The only technology bubble brewing is the one inside Silicon Valley, but in the bigger picture, there is a tech "renaissance" underway, said tech investor Mark Cuban.
"I think there is a bubble in Silicon Valley because they are in their own little universe," Cuban told CNBC's “Squawk on the Street.” "When I look at the valuations for start-ups, in the Valley they start at $5 million and go up, and I just laugh."
While Cuban, chairman of AXS TV and owner of the Dallas Mavericks professional basketball team, cautioned investors to stay out of investing in Silicon Valley start-ups, he said tech start-ups elsewhere are thriving because the cost of starting a tech company have significantly decreased over the past few years.
"There is a renaissance for start-ups right now in the technology world," Cuban said. "Now, if you have a laptop a phone, a broadband connection, and Amazon.com web services connection, you can pretty much start any company that you want ... the cost of start-up companies has dropped like a rock and the number of companies being started in the tech industry has just exploded."
One New York-based start-up Cuban said he is invested in is called Motion Loft, an analytics company that makes sensors that track the foot and vehicle traffic in front of buildings. The sensors are meant to help businesses make data-driven decisions, Cuban said.

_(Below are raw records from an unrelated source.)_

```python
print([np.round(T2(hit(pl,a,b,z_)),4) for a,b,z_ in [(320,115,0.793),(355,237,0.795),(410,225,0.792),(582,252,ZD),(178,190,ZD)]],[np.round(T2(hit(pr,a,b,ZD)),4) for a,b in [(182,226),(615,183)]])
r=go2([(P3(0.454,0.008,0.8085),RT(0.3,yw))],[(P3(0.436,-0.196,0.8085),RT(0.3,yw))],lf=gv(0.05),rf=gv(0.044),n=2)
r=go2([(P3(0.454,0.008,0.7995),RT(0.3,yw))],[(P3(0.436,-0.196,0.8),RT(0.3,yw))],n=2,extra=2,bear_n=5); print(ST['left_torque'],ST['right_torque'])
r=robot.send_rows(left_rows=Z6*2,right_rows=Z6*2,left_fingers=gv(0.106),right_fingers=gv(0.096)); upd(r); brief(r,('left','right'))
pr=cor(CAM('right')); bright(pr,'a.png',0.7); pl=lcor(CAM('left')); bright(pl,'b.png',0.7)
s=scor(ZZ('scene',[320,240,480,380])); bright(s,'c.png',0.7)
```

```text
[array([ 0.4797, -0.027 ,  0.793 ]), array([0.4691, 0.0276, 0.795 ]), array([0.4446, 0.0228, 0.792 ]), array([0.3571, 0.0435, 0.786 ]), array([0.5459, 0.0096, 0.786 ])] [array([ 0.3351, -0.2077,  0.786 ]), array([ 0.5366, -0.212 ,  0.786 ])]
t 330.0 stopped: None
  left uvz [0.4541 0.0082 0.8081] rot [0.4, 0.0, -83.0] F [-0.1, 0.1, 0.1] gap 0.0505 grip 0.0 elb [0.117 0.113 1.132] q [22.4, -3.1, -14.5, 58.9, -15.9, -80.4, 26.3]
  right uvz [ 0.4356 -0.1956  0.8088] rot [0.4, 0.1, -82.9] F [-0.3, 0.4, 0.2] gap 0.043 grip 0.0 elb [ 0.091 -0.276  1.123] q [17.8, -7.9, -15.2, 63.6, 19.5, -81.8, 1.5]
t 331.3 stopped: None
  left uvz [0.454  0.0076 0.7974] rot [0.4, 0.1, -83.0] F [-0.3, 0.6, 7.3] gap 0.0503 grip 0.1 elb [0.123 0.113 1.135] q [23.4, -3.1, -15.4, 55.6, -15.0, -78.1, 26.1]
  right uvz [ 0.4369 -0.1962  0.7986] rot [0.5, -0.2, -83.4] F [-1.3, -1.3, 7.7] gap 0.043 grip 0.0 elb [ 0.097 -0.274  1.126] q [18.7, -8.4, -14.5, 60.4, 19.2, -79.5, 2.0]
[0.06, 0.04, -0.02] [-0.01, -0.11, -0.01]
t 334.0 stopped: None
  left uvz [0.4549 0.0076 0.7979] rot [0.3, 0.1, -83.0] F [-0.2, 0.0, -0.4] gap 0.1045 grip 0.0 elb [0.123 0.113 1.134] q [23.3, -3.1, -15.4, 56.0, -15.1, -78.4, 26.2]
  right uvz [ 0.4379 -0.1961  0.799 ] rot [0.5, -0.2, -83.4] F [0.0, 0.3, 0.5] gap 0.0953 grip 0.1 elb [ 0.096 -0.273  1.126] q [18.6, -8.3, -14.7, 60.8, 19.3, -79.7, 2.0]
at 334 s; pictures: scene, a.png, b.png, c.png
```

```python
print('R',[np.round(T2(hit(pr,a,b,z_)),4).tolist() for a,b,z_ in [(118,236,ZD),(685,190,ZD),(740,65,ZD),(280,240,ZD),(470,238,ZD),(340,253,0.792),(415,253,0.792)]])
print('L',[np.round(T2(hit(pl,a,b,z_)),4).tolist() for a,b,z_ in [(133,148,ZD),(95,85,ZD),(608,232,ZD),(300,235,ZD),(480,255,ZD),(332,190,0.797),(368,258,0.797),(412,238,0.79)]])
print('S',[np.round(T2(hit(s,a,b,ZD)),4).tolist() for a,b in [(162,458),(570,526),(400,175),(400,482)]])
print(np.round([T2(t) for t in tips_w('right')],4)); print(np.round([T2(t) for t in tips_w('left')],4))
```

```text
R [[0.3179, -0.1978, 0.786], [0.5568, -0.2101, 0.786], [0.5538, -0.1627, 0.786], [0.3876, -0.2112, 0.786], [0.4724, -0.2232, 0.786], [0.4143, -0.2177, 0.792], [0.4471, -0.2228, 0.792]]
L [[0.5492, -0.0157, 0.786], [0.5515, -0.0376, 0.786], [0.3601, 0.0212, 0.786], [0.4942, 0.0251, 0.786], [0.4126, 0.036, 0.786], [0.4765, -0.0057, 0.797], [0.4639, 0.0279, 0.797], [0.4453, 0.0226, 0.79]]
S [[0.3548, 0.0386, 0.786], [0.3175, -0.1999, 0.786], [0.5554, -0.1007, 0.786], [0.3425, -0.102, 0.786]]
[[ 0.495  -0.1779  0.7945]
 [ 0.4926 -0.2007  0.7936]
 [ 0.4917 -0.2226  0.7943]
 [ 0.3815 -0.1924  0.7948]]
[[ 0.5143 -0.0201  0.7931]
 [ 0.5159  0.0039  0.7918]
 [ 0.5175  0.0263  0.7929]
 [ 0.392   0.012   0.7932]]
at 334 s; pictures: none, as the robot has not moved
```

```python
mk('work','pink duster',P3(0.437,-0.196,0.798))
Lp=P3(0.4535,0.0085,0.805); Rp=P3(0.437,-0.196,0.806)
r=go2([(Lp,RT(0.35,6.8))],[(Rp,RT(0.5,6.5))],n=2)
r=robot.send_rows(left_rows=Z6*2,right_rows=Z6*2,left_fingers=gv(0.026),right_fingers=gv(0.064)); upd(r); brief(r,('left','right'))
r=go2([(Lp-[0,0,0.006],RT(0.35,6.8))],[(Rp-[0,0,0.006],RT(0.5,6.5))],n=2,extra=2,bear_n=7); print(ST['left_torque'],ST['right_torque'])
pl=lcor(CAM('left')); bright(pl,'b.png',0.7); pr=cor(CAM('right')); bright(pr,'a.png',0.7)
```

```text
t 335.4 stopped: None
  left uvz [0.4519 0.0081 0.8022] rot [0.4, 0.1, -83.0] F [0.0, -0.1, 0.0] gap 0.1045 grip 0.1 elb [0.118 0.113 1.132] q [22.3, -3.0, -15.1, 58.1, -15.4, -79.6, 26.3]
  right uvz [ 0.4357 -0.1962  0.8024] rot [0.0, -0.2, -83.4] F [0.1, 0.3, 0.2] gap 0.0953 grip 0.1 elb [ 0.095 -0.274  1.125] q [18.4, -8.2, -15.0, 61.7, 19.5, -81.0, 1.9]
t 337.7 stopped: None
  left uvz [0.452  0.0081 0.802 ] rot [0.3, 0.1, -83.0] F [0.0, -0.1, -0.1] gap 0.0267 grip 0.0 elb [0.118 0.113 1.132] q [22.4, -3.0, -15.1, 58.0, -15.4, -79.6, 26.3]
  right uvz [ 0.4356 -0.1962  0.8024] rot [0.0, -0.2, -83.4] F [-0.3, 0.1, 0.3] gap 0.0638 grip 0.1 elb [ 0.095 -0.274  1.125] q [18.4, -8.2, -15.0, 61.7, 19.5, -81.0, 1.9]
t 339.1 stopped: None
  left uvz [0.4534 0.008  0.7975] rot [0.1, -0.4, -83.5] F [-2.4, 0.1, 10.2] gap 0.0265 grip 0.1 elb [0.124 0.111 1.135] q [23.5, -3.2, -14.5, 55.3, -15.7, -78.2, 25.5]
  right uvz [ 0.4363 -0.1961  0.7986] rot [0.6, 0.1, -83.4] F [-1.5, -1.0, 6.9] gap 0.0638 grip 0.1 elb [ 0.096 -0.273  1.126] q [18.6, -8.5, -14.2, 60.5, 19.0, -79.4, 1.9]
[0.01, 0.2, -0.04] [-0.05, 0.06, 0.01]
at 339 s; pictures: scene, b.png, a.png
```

While Cuban said the tech scene is robust right now, he warned that patent disputes could pose a threat to technology innovation.
"I think it's bad for the country, I think it's bad for consumers, and I think patents have to change," Cuban said. "Talk about risk factor, there is no small business in America today that is not at risk for being sued by some idiot who is trying to get a quick dollar or wants to protect their market because they are afraid of competition."
Software patents are anti-competitive and should either not exist or be restricted to lasting certain number of years, Cuban said.
Cuban also weighed in on the controversy surrounding Facebook's Chief Financial Officer David Ebersman, who came under scrutiny earlier this week after a New York Times article written by columnist and CNBC anchor Andrew Ross Sorkin slammed Ebersman for the failure of Facebook's initial public offering.
Sorkin's article claimed that Ebersman is to blame for Facebook's fall from grace because he sought to set the IPO price much too high and pushed to sell more shares than were originally planned.
Cuban, however, disagreed. He said that Ebersman was simply doing his job.
"Look, on Facebook, buyer beware. If you are an investor, you have to know what you are buying," Cuban said. "If he is my CFO ... I'm telling him I don't want to deal with Wall Street anymore than I have to. Just go get me what you can get me and let's go back to work. And I think that's what their CFO did."